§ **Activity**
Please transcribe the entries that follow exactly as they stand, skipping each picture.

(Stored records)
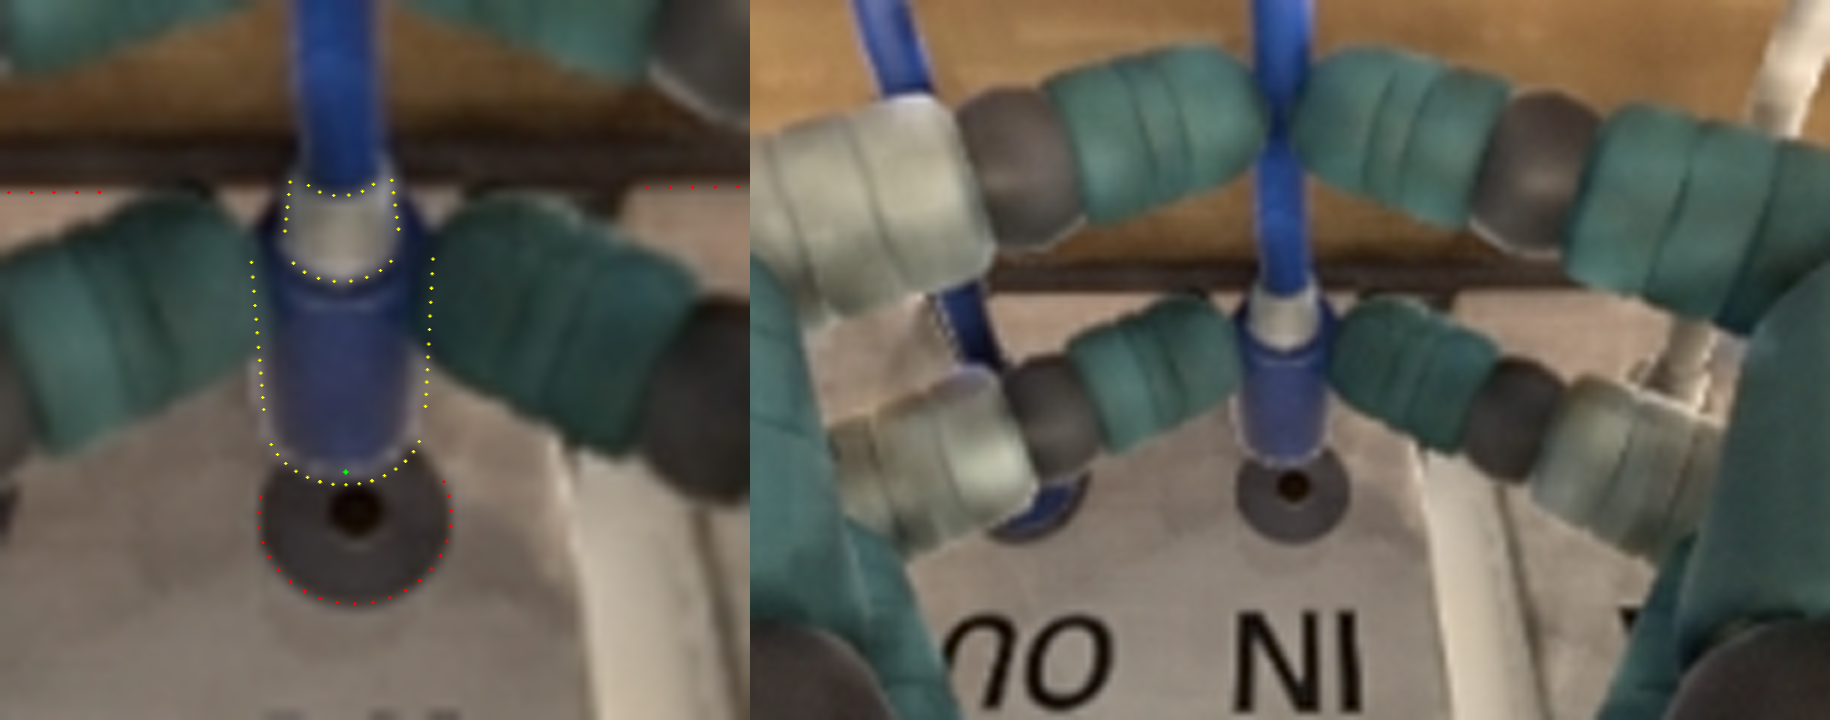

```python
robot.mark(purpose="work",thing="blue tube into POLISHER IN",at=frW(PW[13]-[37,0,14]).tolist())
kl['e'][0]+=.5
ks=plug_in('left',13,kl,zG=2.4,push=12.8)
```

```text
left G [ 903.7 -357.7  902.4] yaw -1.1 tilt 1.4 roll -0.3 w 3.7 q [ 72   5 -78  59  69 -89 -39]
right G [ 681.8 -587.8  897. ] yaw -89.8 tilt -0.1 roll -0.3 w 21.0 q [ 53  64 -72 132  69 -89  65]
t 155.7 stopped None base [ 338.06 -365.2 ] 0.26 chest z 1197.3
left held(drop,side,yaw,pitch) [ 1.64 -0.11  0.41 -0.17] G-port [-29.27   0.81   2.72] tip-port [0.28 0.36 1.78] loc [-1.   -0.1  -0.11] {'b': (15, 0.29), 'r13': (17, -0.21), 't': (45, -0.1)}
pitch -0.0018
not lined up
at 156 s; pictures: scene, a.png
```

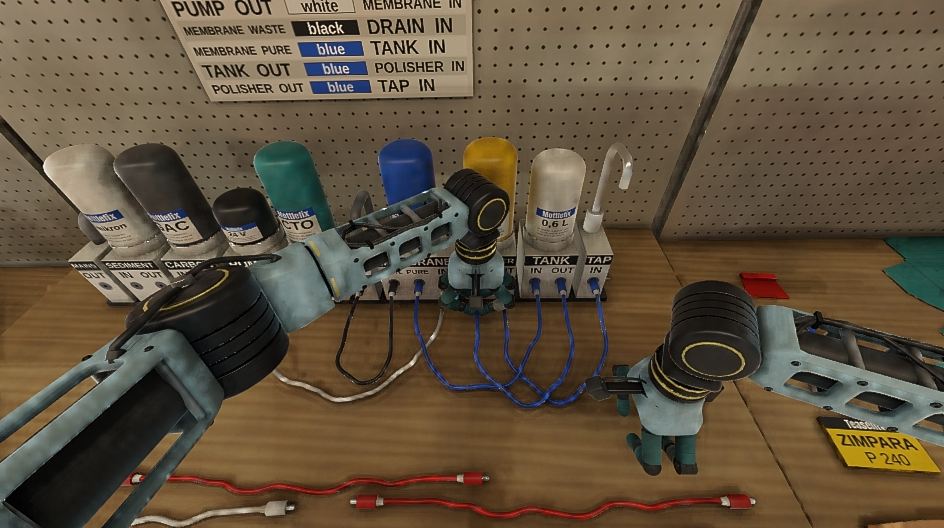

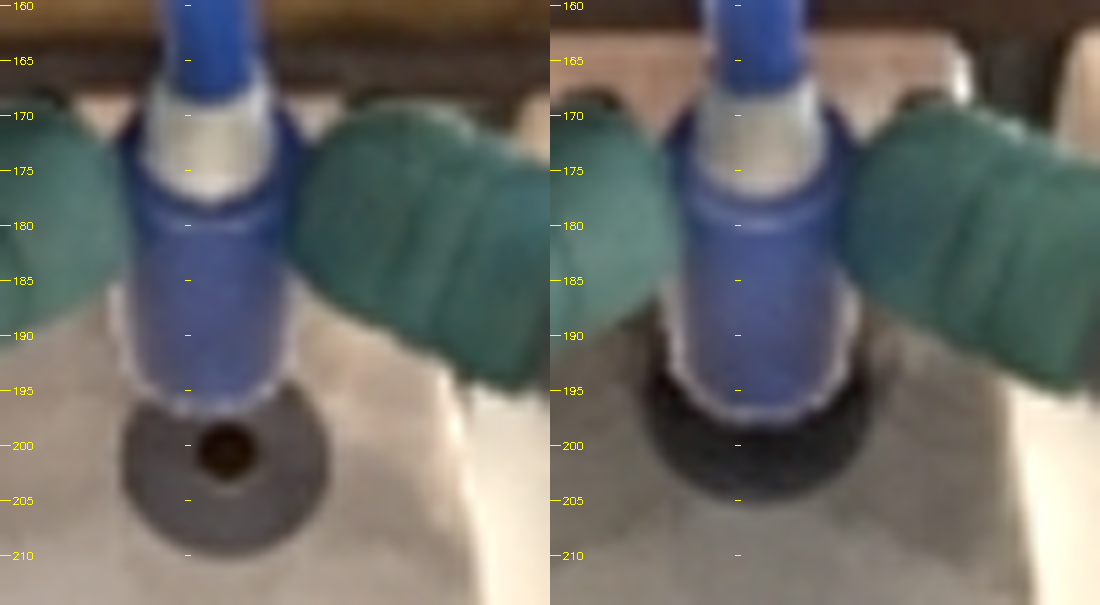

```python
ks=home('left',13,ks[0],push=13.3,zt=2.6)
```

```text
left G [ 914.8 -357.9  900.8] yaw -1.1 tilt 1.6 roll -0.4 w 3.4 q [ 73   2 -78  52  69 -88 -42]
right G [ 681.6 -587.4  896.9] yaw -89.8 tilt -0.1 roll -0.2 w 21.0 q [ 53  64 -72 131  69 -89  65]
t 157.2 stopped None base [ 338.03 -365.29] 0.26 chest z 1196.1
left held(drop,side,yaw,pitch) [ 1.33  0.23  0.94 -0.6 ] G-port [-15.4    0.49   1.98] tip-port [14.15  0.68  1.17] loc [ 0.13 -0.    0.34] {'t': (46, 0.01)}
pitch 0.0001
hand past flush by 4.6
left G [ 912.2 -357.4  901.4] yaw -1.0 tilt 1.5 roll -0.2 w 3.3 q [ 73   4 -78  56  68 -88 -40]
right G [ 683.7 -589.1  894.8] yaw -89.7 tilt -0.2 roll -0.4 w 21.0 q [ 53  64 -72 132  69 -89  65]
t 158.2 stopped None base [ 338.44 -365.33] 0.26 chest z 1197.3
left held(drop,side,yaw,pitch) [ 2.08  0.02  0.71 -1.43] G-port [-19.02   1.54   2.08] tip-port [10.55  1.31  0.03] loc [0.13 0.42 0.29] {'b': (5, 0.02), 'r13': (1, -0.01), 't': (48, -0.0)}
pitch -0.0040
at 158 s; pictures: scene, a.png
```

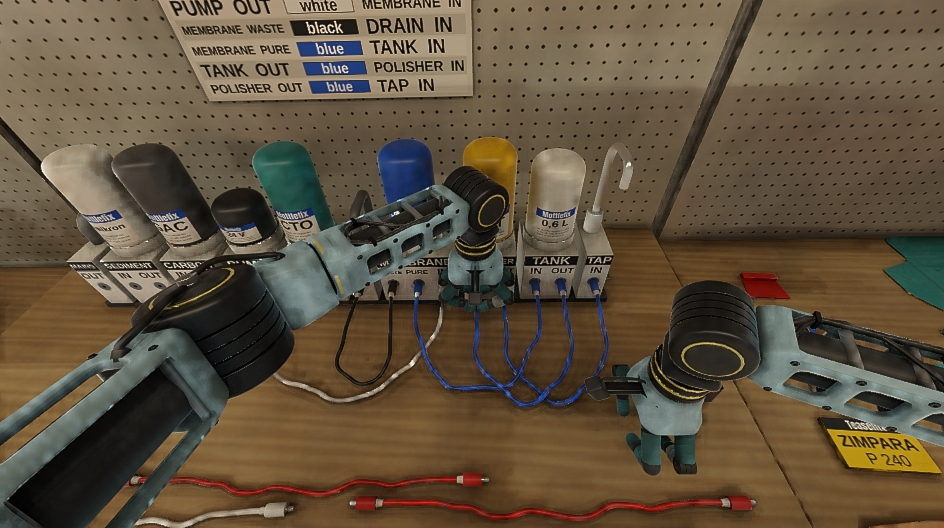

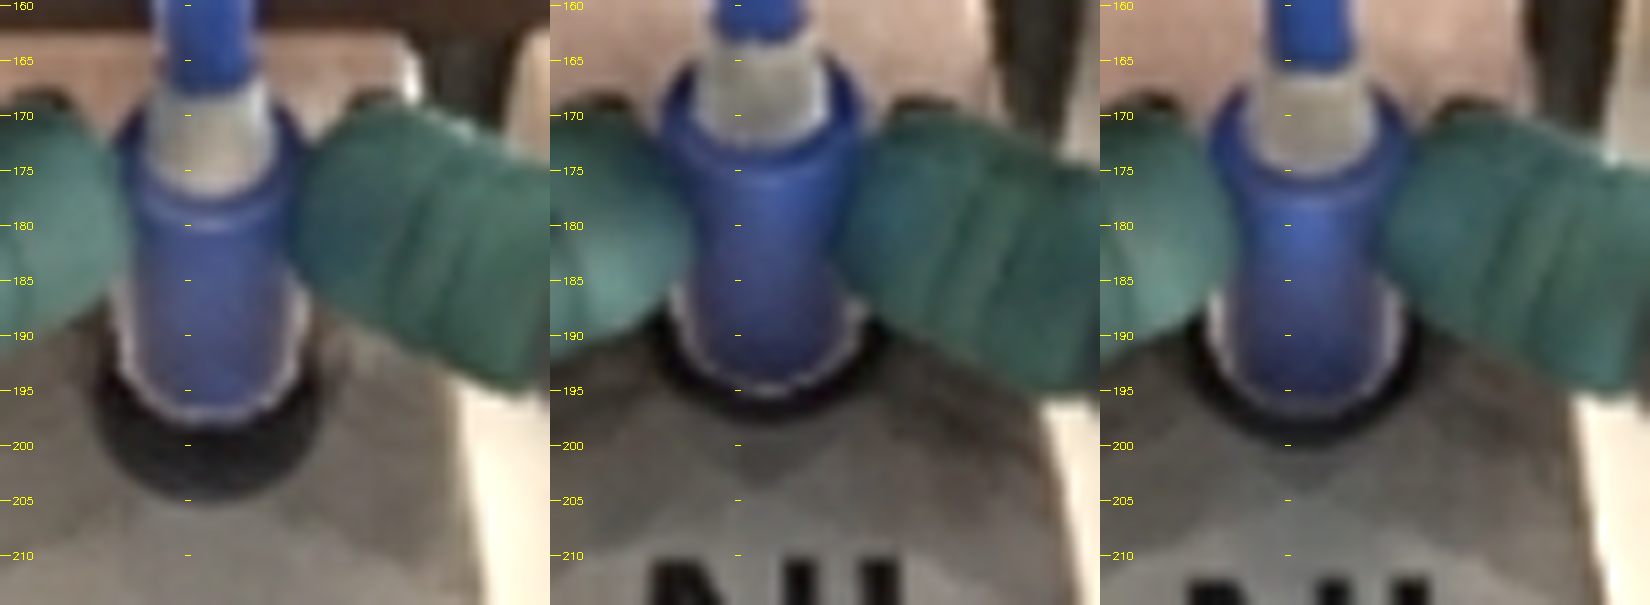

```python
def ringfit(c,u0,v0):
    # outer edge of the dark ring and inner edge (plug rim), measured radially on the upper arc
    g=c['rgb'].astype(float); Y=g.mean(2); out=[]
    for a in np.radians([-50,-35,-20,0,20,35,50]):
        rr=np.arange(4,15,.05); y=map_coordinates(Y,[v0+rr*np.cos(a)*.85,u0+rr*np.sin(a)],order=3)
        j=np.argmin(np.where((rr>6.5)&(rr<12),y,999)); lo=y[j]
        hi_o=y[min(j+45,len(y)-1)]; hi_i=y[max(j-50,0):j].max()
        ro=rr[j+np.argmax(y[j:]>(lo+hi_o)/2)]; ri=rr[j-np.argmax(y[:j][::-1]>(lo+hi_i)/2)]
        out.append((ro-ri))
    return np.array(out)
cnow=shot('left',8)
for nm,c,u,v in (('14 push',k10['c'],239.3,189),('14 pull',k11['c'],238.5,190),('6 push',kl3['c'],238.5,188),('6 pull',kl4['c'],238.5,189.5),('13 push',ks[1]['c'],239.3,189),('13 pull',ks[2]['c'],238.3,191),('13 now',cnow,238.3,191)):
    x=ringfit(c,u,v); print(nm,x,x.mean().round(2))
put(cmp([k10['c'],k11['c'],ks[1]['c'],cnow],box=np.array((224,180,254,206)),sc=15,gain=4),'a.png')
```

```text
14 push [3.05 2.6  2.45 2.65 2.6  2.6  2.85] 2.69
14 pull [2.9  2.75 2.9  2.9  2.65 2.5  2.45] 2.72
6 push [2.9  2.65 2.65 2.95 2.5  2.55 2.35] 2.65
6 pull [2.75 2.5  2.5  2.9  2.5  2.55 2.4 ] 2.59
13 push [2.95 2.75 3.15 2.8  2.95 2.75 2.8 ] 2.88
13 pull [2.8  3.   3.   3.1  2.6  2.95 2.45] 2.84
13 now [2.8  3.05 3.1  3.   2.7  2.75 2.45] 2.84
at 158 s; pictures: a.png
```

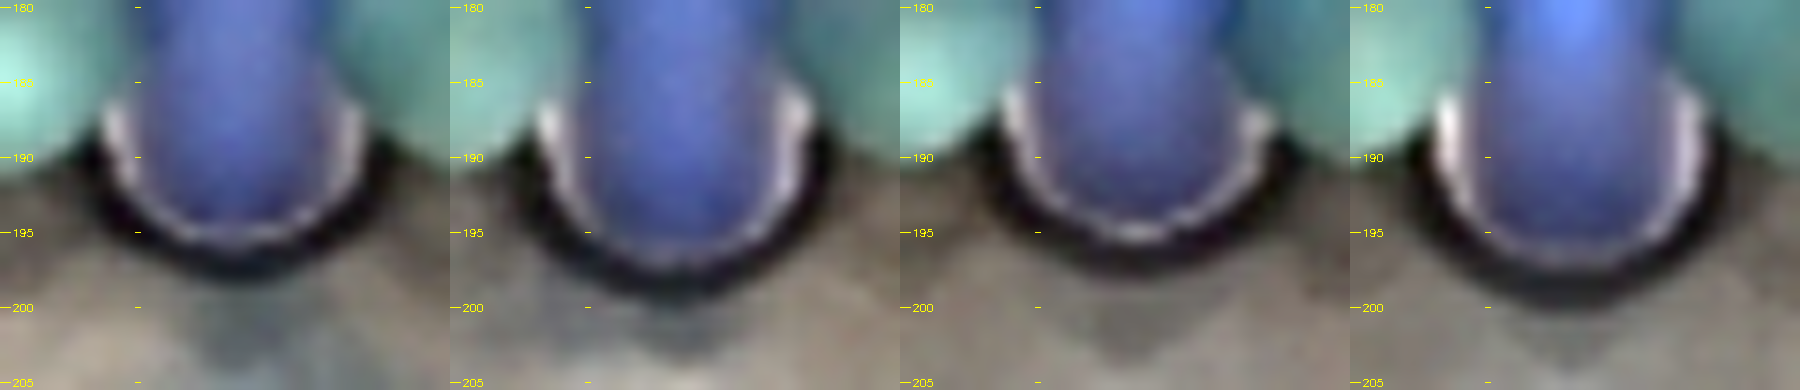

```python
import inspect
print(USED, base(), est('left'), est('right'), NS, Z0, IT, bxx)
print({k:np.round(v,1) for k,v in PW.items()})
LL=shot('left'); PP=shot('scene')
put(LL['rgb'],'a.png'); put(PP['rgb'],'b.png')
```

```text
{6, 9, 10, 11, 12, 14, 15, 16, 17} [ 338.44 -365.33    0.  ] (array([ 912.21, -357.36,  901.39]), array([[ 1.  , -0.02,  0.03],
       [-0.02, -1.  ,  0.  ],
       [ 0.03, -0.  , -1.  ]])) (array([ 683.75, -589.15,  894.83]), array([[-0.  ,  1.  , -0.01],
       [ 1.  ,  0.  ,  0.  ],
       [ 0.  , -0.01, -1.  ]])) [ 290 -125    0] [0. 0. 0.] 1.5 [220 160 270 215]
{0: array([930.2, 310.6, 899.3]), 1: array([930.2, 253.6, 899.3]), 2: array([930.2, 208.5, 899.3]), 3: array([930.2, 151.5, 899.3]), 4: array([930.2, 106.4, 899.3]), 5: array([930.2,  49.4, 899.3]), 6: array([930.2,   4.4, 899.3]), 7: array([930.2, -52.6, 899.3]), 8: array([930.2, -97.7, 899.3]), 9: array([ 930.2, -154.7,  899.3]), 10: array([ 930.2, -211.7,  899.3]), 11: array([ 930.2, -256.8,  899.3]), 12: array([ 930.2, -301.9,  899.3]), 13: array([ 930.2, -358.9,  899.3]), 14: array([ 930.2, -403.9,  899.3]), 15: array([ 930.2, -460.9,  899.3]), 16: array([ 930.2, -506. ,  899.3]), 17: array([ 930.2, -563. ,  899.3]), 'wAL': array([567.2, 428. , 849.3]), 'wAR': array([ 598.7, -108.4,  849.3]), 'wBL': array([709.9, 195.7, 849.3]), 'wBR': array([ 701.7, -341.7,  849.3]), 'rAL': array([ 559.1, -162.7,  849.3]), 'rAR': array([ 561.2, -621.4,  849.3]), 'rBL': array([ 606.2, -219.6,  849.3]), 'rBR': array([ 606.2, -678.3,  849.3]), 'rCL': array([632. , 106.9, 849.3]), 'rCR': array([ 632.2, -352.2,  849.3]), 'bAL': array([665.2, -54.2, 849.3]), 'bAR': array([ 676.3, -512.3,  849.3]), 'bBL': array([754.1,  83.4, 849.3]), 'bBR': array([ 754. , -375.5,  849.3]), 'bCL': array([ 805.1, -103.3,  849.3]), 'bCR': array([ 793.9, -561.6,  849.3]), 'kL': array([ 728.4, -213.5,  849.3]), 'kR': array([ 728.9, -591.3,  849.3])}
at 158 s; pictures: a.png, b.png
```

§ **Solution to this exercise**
```python
robot.mark(purpose="work",thing="blue tube into POLISHER IN",at=frW(PW[13]-[37,0,14]).tolist())
kl['e'][0]+=.5
ks=plug_in('left',13,kl,zG=2.4,push=12.8)
```

```text
left G [ 903.7 -357.7  902.4] yaw -1.1 tilt 1.4 roll -0.3 w 3.7 q [ 72   5 -78  59  69 -89 -39]
right G [ 681.8 -587.8  897. ] yaw -89.8 tilt -0.1 roll -0.3 w 21.0 q [ 53  64 -72 132  69 -89  65]
t 155.7 stopped None base [ 338.06 -365.2 ] 0.26 chest z 1197.3
left held(drop,side,yaw,pitch) [ 1.64 -0.11  0.41 -0.17] G-port [-29.27   0.81   2.72] tip-port [0.28 0.36 1.78] loc [-1.   -0.1  -0.11] {'b': (15, 0.29), 'r13': (17, -0.21), 't': (45, -0.1)}
pitch -0.0018
not lined up
at 156 s; pictures: scene, a.png
```



```python
ks=home('left',13,ks[0],push=13.3,zt=2.6)
```

```text
left G [ 914.8 -357.9  900.8] yaw -1.1 tilt 1.6 roll -0.4 w 3.4 q [ 73   2 -78  52  69 -88 -42]
right G [ 681.6 -587.4  896.9] yaw -89.8 tilt -0.1 roll -0.2 w 21.0 q [ 53  64 -72 131  69 -89  65]
t 157.2 stopped None base [ 338.03 -365.29] 0.26 chest z 1196.1
left held(drop,side,yaw,pitch) [ 1.33  0.23  0.94 -0.6 ] G-port [-15.4    0.49   1.98] tip-port [14.15  0.68  1.17] loc [ 0.13 -0.    0.34] {'t': (46, 0.01)}
pitch 0.0001
hand past flush by 4.6
left G [ 912.2 -357.4  901.4] yaw -1.0 tilt 1.5 roll -0.2 w 3.3 q [ 73   4 -78  56  68 -88 -40]
right G [ 683.7 -589.1  894.8] yaw -89.7 tilt -0.2 roll -0.4 w 21.0 q [ 53  64 -72 132  69 -89  65]
t 158.2 stopped None base [ 338.44 -365.33] 0.26 chest z 1197.3
left held(drop,side,yaw,pitch) [ 2.08  0.02  0.71 -1.43] G-port [-19.02   1.54   2.08] tip-port [10.55  1.31  0.03] loc [0.13 0.42 0.29] {'b': (5, 0.02), 'r13': (1, -0.01), 't': (48, -0.0)}
pitch -0.0040
at 158 s; pictures: scene, a.png
```



```python
def ringfit(c,u0,v0):
    # outer edge of the dark ring and inner edge (plug rim), measured radially on the upper arc
    g=c['rgb'].astype(float); Y=g.mean(2); out=[]
    for a in np.radians([-50,-35,-20,0,20,35,50]):
        rr=np.arange(4,15,.05); y=map_coordinates(Y,[v0+rr*np.cos(a)*.85,u0+rr*np.sin(a)],order=3)
        j=np.argmin(np.where((rr>6.5)&(rr<12),y,999)); lo=y[j]
        hi_o=y[min(j+45,len(y)-1)]; hi_i=y[max(j-50,0):j].max()
        ro=rr[j+np.argmax(y[j:]>(lo+hi_o)/2)]; ri=rr[j-np.argmax(y[:j][::-1]>(lo+hi_i)/2)]
        out.append((ro-ri))
    return np.array(out)
cnow=shot('left',8)
for nm,c,u,v in (('14 push',k10['c'],239.3,189),('14 pull',k11['c'],238.5,190),('6 push',kl3['c'],238.5,188),('6 pull',kl4['c'],238.5,189.5),('13 push',ks[1]['c'],239.3,189),('13 pull',ks[2]['c'],238.3,191),('13 now',cnow,238.3,191)):
    x=ringfit(c,u,v); print(nm,x,x.mean().round(2))
put(cmp([k10['c'],k11['c'],ks[1]['c'],cnow],box=np.array((224,180,254,206)),sc=15,gain=4),'a.png')
```

```text
14 push [3.05 2.6  2.45 2.65 2.6  2.6  2.85] 2.69
14 pull [2.9  2.75 2.9  2.9  2.65 2.5  2.45] 2.72
6 push [2.9  2.65 2.65 2.95 2.5  2.55 2.35] 2.65
6 pull [2.75 2.5  2.5  2.9  2.5  2.55 2.4 ] 2.59
13 push [2.95 2.75 3.15 2.8  2.95 2.75 2.8 ] 2.88
13 pull [2.8  3.   3.   3.1  2.6  2.95 2.45] 2.84
13 now [2.8  3.05 3.1  3.   2.7  2.75 2.45] 2.84
at 158 s; pictures: a.png
```


```python
import inspect
print(USED, base(), est('left'), est('right'), NS, Z0, IT, bxx)
print({k:np.round(v,1) for k,v in PW.items()})
LL=shot('left'); PP=shot('scene')
put(LL['rgb'],'a.png'); put(PP['rgb'],'b.png')
```

```text
{6, 9, 10, 11, 12, 14, 15, 16, 17} [ 338.44 -365.33    0.  ] (array([ 912.21, -357.36,  901.39]), array([[ 1.  , -0.02,  0.03],
       [-0.02, -1.  ,  0.  ],
       [ 0.03, -0.  , -1.  ]])) (array([ 683.75, -589.15,  894.83]), array([[-0.  ,  1.  , -0.01],
       [ 1.  ,  0.  ,  0.  ],
       [ 0.  , -0.01, -1.  ]])) [ 290 -125    0] [0. 0. 0.] 1.5 [220 160 270 215]
{0: array([930.2, 310.6, 899.3]), 1: array([930.2, 253.6, 899.3]), 2: array([930.2, 208.5, 899.3]), 3: array([930.2, 151.5, 899.3]), 4: array([930.2, 106.4, 899.3]), 5: array([930.2,  49.4, 899.3]), 6: array([930.2,   4.4, 899.3]), 7: array([930.2, -52.6, 899.3]), 8: array([930.2, -97.7, 899.3]), 9: array([ 930.2, -154.7,  899.3]), 10: array([ 930.2, -211.7,  899.3]), 11: array([ 930.2, -256.8,  899.3]), 12: array([ 930.2, -301.9,  899.3]), 13: array([ 930.2, -358.9,  899.3]), 14: array([ 930.2, -403.9,  899.3]), 15: array([ 930.2, -460.9,  899.3]), 16: array([ 930.2, -506. ,  899.3]), 17: array([ 930.2, -563. ,  899.3]), 'wAL': array([567.2, 428. , 849.3]), 'wAR': array([ 598.7, -108.4,  849.3]), 'wBL': array([709.9, 195.7, 849.3]), 'wBR': array([ 701.7, -341.7,  849.3]), 'rAL': array([ 559.1, -162.7,  849.3]), 'rAR': array([ 561.2, -621.4,  849.3]), 'rBL': array([ 606.2, -219.6,  849.3]), 'rBR': array([ 606.2, -678.3,  849.3]), 'rCL': array([632. , 106.9, 849.3]), 'rCR': array([ 632.2, -352.2,  849.3]), 'bAL': array([665.2, -54.2, 849.3]), 'bAR': array([ 676.3, -512.3,  849.3]), 'bBL': array([754.1,  83.4, 849.3]), 'bBR': array([ 754. , -375.5,  849.3]), 'bCL': array([ 805.1, -103.3,  849.3]), 'bCR': array([ 793.9, -561.6,  849.3]), 'kL': array([ 728.4, -213.5,  849.3]), 'kR': array([ 728.9, -591.3,  849.3])}
at 158 s; pictures: a.png, b.png
```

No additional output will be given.